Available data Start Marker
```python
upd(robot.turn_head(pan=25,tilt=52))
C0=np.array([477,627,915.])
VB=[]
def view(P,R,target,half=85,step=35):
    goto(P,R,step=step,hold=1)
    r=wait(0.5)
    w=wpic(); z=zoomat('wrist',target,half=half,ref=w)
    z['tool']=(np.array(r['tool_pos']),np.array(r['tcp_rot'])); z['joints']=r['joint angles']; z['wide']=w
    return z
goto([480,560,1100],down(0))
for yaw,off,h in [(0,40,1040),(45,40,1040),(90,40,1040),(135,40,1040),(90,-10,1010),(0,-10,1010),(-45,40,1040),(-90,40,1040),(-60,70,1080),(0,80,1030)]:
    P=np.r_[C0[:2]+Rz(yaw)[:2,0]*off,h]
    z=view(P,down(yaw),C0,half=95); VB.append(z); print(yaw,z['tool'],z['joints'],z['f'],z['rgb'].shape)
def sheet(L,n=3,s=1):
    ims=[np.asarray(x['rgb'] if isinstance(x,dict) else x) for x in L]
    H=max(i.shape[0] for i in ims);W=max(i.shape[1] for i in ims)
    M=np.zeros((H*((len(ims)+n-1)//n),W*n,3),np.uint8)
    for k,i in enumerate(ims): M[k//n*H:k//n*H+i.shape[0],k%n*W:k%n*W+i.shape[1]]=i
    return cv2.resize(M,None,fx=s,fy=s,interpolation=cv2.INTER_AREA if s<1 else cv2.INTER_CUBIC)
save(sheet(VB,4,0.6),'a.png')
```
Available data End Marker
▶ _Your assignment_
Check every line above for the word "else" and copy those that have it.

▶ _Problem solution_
    ims=[np.asarray(x['rgb'] if isinstance(x,dict) else x) for x in L]
    return cv2.resize(M,None,fx=s,fy=s,interpolation=cv2.INTER_AREA if s<1 else cv2.INTER_CUBIC)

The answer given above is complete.